The solution for this is to use a clock line for both clock phases (Fig. 5), in which each node of the clock line drives a number of latches. The number of latches driven by each node in the line is simply N/M, with N being the total number of latches of one clock phase and M being the number of nodes in the clock line. N is determined by the design. M must be chosen such that the clock transient is spread out over the whole clock cycle (in worst case conditions).

To keep the speed of the circuit as high as possible, the latches at inputs of the longest path of the logic should be clocked with the first buffer of the Φ2 clock line. The output of the longest path should be clocked with the last buffer in the Φ 1 clock line.

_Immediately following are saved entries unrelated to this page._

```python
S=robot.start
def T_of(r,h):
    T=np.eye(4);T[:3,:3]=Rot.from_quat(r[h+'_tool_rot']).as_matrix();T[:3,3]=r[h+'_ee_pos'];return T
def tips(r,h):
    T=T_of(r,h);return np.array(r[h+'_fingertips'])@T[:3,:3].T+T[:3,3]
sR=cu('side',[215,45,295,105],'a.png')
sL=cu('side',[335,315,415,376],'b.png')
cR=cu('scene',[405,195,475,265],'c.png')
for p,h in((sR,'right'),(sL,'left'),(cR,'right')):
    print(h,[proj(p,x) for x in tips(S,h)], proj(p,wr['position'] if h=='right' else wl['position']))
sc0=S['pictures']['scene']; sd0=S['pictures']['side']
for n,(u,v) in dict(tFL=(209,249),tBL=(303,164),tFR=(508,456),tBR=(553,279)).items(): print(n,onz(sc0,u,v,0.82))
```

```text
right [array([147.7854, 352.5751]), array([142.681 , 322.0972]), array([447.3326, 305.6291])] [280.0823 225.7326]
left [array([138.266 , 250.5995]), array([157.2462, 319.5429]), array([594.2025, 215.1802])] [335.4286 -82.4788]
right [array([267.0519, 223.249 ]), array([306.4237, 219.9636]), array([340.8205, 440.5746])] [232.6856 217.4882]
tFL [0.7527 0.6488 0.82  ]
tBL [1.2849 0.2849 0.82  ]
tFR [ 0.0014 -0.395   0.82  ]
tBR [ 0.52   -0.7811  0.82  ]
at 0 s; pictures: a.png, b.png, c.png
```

In Fig. 3, Φ 1 and Φ2 are drawn as signals with 25% duty cycle and evenly spaced with respect to one another. But, as there is no logic path between the two latches that make up one flip-flop, Φ2 may start immediately after Φ 1 closes its last latch. In other words: the clock generator should make Φ2 using the output of the last buffer in the Φ 1 clock line as its timing reference.

A preferred embodiment of the present invention can be summarized as follows. A clock strategy is provided for digital circuits inside mixed-signal ICs. An integrated circuit in accordance with the present invention comprises a plurality of pairs of latches LI, L2 being respectively clocked by two non-overlapping clock signals Φl, Φ2. The clock strategy is aimed at keeping the substrate bounce caused by the digital circuits as low as possible. Preferably, not all latches are clocked at the same time, but delays are inserted in the clock line so that the various latches do not consume current all at the same time. The invention relaxes the demands on the substrate sensitivity of the analog circuits.

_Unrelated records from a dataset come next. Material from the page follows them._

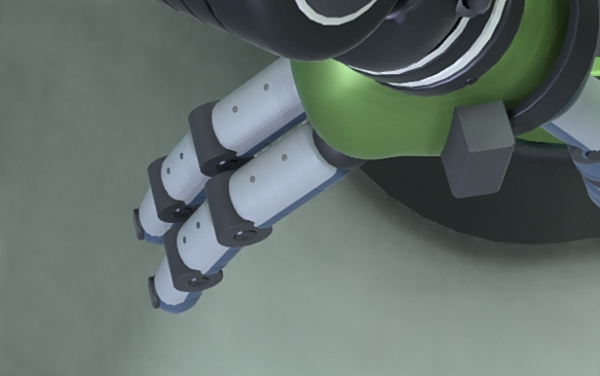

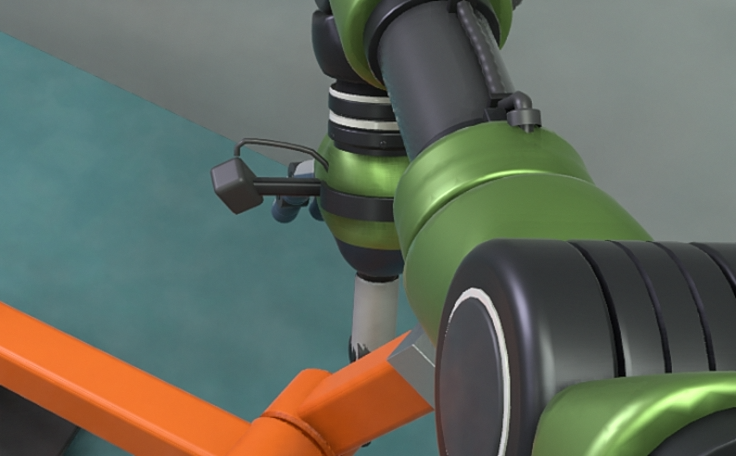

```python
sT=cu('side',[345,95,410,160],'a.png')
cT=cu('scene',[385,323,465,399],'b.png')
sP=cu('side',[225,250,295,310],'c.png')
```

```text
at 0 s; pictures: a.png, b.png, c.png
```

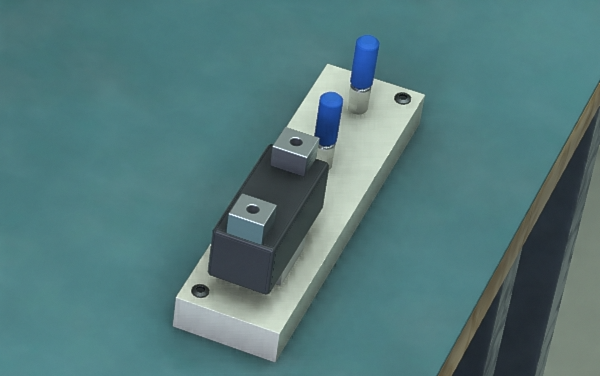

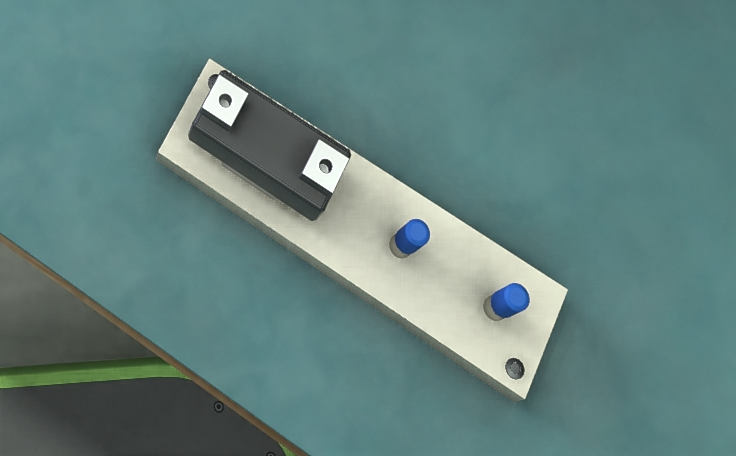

The present invention offers the following advantages over the prior art: low substrate bounce, no clock skew, and a design approach that is identical to design approach of "normal" synchronous circuits, i.e. all 'mainstream' design tools can be used. At the end of the design process the flip-flops are replaced by double latches and clock lines. The clock control block (used in synchronous digital ICs to prevent clock skew and enter test modes) does not have to take the direction of data flow with respect to the clock into account. The lower substrate bounce can be used to reduce on-chip decoupling. Advantageously, the measure of the present invention does not necessitate a circuit to contain more flip-flops than prior art circuits to obtain a current-pulse-spreading in time. Also, the clock lines do not need to contain more inverters that the prior art clock tree. The advantages of the present invention can thus be obtained without a need for additional circuitry.

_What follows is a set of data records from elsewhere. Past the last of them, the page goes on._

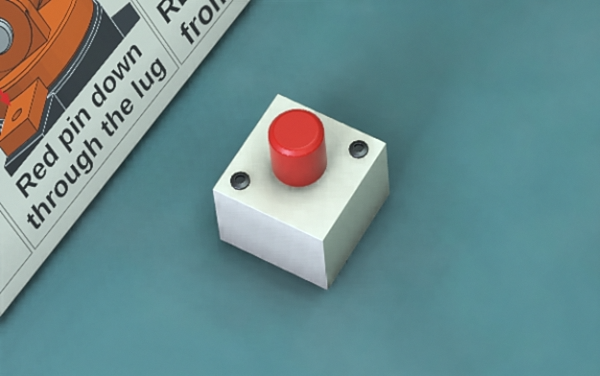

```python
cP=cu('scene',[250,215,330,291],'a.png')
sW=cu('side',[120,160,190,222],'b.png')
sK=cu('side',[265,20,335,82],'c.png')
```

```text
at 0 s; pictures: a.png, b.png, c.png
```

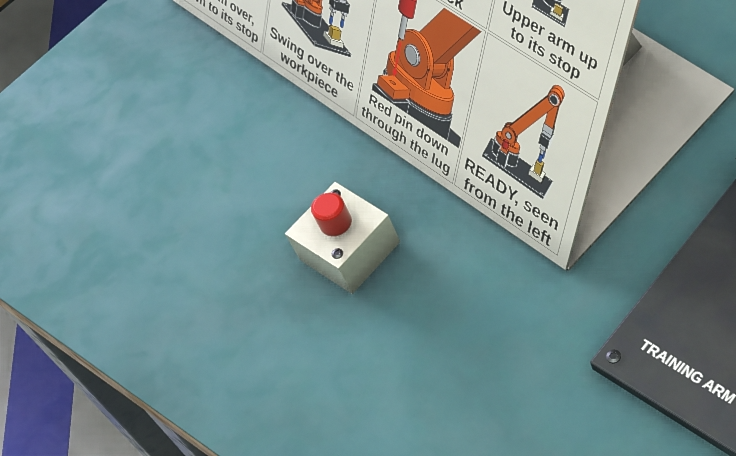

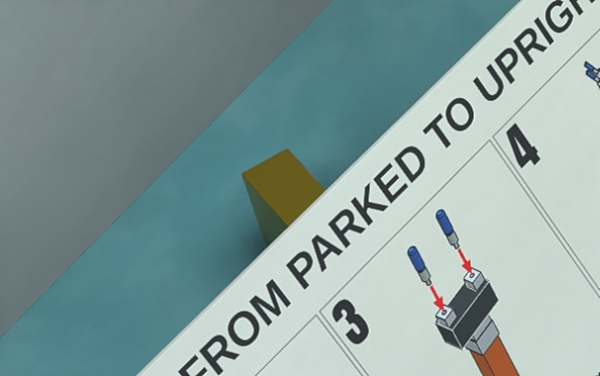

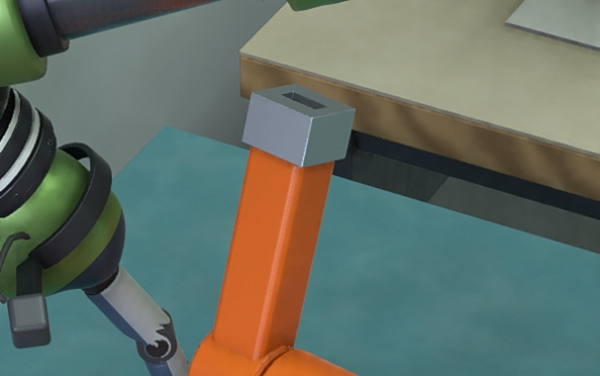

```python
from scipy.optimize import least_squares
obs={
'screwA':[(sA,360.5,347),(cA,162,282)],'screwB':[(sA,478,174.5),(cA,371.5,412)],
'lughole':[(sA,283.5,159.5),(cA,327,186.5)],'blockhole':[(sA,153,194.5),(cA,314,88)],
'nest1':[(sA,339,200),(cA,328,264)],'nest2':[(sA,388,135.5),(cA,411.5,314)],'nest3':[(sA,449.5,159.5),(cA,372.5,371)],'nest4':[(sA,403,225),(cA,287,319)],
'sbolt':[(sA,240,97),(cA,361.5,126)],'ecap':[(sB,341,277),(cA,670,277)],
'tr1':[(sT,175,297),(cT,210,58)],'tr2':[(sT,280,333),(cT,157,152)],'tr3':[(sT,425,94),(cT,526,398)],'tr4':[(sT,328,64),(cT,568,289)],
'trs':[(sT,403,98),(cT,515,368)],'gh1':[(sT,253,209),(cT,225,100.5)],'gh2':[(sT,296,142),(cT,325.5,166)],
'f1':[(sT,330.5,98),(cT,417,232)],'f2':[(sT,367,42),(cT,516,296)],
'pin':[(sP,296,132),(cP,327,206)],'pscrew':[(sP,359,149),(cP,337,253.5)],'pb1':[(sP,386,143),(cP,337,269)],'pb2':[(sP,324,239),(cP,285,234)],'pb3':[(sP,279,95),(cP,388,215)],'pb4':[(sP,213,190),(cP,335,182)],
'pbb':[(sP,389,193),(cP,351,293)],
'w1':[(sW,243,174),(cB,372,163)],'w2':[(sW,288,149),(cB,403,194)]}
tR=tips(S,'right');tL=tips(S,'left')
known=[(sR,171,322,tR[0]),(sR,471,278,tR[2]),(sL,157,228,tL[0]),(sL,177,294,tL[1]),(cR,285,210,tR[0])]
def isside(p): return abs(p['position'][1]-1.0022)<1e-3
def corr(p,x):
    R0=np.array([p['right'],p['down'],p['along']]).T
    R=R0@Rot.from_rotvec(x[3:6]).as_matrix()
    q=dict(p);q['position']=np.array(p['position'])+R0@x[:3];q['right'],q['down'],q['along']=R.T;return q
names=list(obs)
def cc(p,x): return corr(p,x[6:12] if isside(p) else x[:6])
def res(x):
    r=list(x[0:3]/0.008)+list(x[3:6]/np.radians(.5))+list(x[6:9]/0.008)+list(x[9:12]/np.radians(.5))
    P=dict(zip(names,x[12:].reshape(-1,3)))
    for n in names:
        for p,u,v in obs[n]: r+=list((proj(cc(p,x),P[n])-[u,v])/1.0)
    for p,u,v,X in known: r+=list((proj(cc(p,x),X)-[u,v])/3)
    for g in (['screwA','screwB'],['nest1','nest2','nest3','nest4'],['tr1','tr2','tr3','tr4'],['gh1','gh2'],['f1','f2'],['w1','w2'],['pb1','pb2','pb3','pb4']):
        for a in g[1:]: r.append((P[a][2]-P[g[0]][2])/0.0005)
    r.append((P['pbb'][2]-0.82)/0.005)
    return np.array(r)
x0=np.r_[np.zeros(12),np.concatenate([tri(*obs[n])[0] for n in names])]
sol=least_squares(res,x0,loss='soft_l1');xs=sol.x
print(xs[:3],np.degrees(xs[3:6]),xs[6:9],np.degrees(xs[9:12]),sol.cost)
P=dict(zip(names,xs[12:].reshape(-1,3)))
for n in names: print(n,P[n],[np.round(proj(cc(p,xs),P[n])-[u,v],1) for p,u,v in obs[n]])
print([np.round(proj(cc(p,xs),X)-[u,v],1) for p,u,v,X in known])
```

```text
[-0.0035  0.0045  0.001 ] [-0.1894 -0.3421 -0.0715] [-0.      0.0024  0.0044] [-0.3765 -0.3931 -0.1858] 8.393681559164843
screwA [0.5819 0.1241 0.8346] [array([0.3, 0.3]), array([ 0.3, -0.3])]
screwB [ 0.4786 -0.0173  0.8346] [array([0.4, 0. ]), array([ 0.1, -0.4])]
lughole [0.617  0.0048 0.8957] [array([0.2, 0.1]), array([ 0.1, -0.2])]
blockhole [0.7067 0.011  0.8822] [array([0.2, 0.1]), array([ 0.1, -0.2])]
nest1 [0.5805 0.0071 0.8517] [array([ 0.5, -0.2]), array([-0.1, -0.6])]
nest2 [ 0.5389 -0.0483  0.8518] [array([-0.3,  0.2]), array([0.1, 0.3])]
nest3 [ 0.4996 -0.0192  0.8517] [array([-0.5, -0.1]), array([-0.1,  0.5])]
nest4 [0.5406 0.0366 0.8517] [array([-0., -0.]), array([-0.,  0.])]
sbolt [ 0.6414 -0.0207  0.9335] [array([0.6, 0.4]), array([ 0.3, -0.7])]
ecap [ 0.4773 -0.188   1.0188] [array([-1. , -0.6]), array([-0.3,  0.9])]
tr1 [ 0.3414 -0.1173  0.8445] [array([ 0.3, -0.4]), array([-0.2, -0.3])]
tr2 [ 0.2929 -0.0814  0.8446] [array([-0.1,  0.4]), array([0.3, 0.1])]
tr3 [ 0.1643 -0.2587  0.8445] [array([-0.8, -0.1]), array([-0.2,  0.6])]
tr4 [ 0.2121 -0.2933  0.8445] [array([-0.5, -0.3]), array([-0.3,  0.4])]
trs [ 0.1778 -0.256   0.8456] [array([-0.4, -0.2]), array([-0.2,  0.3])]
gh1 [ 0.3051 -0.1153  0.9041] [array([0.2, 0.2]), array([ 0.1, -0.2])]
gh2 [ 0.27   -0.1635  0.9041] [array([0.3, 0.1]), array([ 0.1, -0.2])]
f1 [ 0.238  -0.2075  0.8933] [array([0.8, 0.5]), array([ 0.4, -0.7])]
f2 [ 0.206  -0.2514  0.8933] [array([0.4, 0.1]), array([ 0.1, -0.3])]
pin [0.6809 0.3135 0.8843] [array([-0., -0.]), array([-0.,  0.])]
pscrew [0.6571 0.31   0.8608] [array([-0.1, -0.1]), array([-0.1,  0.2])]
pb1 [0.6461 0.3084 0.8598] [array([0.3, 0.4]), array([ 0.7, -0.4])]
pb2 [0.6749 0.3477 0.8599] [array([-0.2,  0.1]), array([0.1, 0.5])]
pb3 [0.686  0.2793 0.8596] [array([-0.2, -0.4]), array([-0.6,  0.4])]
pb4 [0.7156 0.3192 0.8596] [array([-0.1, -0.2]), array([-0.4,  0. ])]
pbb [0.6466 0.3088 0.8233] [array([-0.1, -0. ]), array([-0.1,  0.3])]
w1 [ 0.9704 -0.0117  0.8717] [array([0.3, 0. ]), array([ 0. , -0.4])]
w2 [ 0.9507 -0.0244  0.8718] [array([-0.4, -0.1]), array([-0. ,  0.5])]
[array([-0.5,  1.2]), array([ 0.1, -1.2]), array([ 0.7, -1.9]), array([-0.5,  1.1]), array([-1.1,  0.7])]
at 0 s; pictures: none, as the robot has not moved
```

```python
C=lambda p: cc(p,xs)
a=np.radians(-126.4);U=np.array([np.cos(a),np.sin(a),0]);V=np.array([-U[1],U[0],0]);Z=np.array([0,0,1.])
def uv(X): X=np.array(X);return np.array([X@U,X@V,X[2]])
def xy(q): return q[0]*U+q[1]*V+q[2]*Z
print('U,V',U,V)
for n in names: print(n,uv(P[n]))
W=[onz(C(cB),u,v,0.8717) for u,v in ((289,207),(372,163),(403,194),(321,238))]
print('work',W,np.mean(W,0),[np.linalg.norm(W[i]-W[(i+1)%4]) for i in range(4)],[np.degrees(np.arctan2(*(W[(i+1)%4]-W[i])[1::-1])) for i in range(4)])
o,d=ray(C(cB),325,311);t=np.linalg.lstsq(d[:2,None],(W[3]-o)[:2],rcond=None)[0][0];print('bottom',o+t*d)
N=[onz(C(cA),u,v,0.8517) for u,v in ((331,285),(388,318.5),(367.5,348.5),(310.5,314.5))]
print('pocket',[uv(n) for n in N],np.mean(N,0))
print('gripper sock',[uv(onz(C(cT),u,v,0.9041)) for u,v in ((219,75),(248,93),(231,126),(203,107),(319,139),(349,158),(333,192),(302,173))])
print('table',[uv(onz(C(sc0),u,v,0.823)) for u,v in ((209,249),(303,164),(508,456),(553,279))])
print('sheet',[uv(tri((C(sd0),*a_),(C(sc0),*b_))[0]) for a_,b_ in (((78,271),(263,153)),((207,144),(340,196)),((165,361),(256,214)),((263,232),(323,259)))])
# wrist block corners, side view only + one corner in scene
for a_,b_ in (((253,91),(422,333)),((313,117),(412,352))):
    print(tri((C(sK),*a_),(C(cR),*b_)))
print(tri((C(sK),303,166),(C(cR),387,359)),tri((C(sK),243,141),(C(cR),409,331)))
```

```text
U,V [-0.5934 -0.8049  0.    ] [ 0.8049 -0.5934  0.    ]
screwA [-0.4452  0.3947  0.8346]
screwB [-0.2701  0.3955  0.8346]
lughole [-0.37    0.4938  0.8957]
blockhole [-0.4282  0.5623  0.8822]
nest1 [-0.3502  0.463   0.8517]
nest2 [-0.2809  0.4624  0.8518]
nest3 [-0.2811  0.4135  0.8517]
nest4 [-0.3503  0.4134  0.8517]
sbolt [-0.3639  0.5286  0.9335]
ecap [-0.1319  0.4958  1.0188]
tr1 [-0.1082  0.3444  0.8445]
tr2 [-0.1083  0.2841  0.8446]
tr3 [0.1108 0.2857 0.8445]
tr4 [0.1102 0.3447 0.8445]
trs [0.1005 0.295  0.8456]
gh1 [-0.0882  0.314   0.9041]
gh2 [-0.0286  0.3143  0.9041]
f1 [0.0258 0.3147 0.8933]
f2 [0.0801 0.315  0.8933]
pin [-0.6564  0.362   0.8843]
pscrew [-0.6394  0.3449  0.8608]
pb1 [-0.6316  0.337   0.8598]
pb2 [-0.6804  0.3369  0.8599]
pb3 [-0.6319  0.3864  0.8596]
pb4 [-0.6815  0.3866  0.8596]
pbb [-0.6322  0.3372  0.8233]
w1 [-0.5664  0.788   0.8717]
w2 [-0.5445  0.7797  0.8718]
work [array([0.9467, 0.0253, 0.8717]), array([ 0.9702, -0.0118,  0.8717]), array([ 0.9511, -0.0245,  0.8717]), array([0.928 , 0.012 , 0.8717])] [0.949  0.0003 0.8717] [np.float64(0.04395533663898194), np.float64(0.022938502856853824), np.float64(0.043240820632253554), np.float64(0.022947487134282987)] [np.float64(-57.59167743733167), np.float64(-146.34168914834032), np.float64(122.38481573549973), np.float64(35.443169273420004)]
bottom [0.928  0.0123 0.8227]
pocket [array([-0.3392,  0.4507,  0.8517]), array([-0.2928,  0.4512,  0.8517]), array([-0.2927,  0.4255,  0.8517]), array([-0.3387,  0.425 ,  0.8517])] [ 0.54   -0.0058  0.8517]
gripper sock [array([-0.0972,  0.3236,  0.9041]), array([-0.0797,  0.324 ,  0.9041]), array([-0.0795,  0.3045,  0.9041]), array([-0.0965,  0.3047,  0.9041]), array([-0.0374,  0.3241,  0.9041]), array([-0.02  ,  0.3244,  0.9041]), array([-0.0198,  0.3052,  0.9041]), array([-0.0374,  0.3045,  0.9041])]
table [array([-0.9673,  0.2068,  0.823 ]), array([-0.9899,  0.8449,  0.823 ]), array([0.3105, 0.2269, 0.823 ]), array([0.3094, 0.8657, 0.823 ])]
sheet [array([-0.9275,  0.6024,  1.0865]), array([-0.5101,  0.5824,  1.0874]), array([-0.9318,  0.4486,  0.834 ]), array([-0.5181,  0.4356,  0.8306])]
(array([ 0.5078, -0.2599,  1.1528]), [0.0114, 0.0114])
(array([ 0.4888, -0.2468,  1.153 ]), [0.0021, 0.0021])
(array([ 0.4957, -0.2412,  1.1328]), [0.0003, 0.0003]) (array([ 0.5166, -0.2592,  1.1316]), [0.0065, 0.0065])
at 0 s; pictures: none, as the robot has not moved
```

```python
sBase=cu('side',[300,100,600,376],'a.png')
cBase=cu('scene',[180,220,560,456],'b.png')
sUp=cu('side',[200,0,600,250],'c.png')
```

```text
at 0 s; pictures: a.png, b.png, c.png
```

It should be noted that the above-mentioned embodiments illustrate rather than limit the invention, and that those skilled in the art will be able to design many alternative embodiments without departing from the scope of the appended claims. The clock signals 1, Φ2 do not need to have the same duty cycle. In the claims, any reference signs placed between parentheses shall not be construed as limiting the claim. The word "comprising" does not exclude the presence of elements or steps other than those listed in a claim. The word "a" or "an" preceding an element does not exclude the presence of a plurality of such elements. In the device claim enumerating several means, several of these means can be embodied by one and the same item of hardware. The mere fact that certain measures are recited in mutually different dependent claims does not indicate that a combination of these measures cannot be used to advantage.

Claims

CLAIMS:

1. A integrated circuit comprising: a plurality of pairs of latches (LI, L2) being respectively clocked by two non- overlapping clock signals (Φl, Φ2).

2. A integrated circuit as claimed in claim 1, wherein delay circuits (T) are placed between clock inputs of latches (L) of a same clock phase (Φl or Φ2).

3. A integrated circuit as claimed in claim 2, wherein each delay circuit (B) drives more than one latch.